Last night I was able to swing by the Wosk Centre for Dialogue to see Prof. Bruce Alexander receive the Nora and Ted Sterling Prize in support of Controversy (A prize established at Simon Fraser University to honor work which challenges complacency and that provokes controversy).
Prof. Alexander spoke of his personal history and research into addiction, but during the speech one factoid really stuck out.
He pointed out that the war on drugs has been going on much longer than I suspected. Indeed, in 1922 the government of the day apparently introduced whipping and deportation as a punishment for addiction and drug use. This is a level of shaming and deterrence the current government could only dream of implementing.
Did it have any impact on drug use? Of course not.
If whipping didn’t work, how is a “just say no” combined with stiffer criminal penalties going to have an impact? The creation of mandatory minimum sentences in the 1970s’ had no impact on drug use… how will this differ?
So why does the current government believe it’s new “tough on drugs” approach will yield better results? Because the new conservative drug policy isn’t about achieving results, it is about looking tough. Sadly, as it drives drug users and addicts further underground it will likely push them further out of reach of health and social workers, making the problem worse, not better.
Sigh…
The war on drugs is stunned and befitting of an old fashioned regressive government…just like the one in power.
The anally retentive ideal of these reigning idiots has forced me to conclude that the only viable solution is to smoke more pot, and to stop watching bad news,quit reading the silly for profit press and to think about moving to another country…like Holland.

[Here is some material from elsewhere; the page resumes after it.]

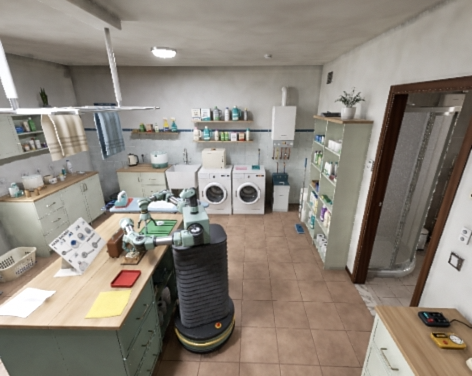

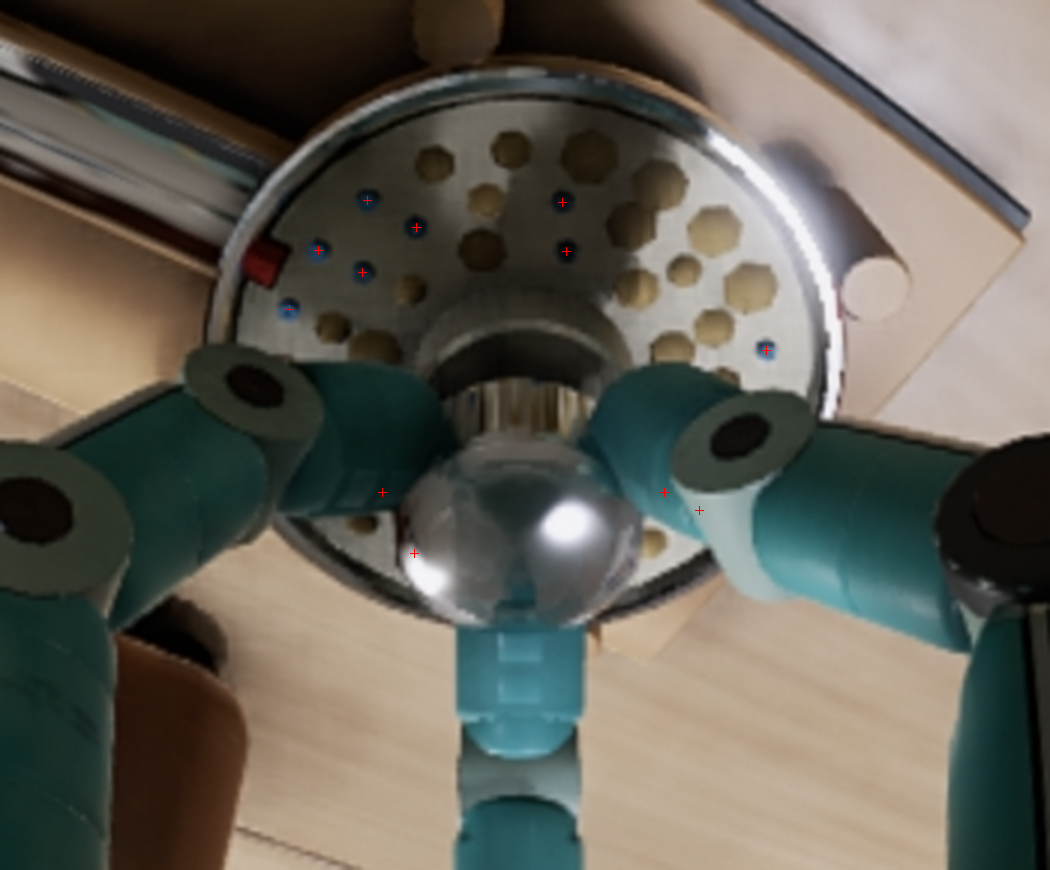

The war on drugs is stunned and befitting of an old fashioned regressive government…just like the one in power. The anally retentive ideal of these reigning idiots has forced me to conclude that the only viable solution is to smoke more pot, and to stop watching bad news,quit reading the silly for profit press and to think about moving to another country…like Holland.
The old war on drugs will never end. Even if someday drugs will be legalized, people will always abuse them, and the government will feel responsible for the big number of those who end up in a drug rehab clinics. If it won’t be legalized, they will have to fight with all the drug dealers that will never disappear. If one is caught, takes its place.http://www.articleoutpost.com/Article/Are-You-F…
The old war on drugs will never end. Even if someday drugs will be legalized, people will always abuse them, and the government will feel responsible for the big number of those who end up in a drug rehab clinics. If it won’t be legalized, they will have to fight with all the drug dealers that will never disappear. If one is caught, takes its place.http://www.articleoutpost.com/Article/Are-You-F…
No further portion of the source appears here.